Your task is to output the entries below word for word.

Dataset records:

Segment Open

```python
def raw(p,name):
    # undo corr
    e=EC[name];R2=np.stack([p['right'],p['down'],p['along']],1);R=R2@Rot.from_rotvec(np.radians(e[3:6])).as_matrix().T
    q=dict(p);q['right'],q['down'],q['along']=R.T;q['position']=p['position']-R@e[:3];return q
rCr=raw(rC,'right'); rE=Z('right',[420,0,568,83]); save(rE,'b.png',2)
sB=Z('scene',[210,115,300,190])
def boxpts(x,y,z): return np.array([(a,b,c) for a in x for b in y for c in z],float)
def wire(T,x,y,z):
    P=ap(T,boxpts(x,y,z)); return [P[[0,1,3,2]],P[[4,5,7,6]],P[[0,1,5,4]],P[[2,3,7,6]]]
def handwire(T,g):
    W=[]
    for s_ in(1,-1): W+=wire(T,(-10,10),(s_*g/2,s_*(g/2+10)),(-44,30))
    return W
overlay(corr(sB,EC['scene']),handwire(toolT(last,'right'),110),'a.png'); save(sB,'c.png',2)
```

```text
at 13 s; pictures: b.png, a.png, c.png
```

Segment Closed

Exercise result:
```python
def raw(p,name):
    # undo corr
    e=EC[name];R2=np.stack([p['right'],p['down'],p['along']],1);R=R2@Rot.from_rotvec(np.radians(e[3:6])).as_matrix().T
    q=dict(p);q['right'],q['down'],q['along']=R.T;q['position']=p['position']-R@e[:3];return q
rCr=raw(rC,'right'); rE=Z('right',[420,0,568,83]); save(rE,'b.png',2)
sB=Z('scene',[210,115,300,190])
def boxpts(x,y,z): return np.array([(a,b,c) for a in x for b in y for c in z],float)
def wire(T,x,y,z):
    P=ap(T,boxpts(x,y,z)); return [P[[0,1,3,2]],P[[4,5,7,6]],P[[0,1,5,4]],P[[2,3,7,6]]]
def handwire(T,g):
    W=[]
    for s_ in(1,-1): W+=wire(T,(-10,10),(s_*g/2,s_*(g/2+10)),(-44,30))
    return W
overlay(corr(sB,EC['scene']),handwire(toolT(last,'right'),110),'a.png'); save(sB,'c.png',2)
```

```text
at 13 s; pictures: b.png, a.png, c.png
```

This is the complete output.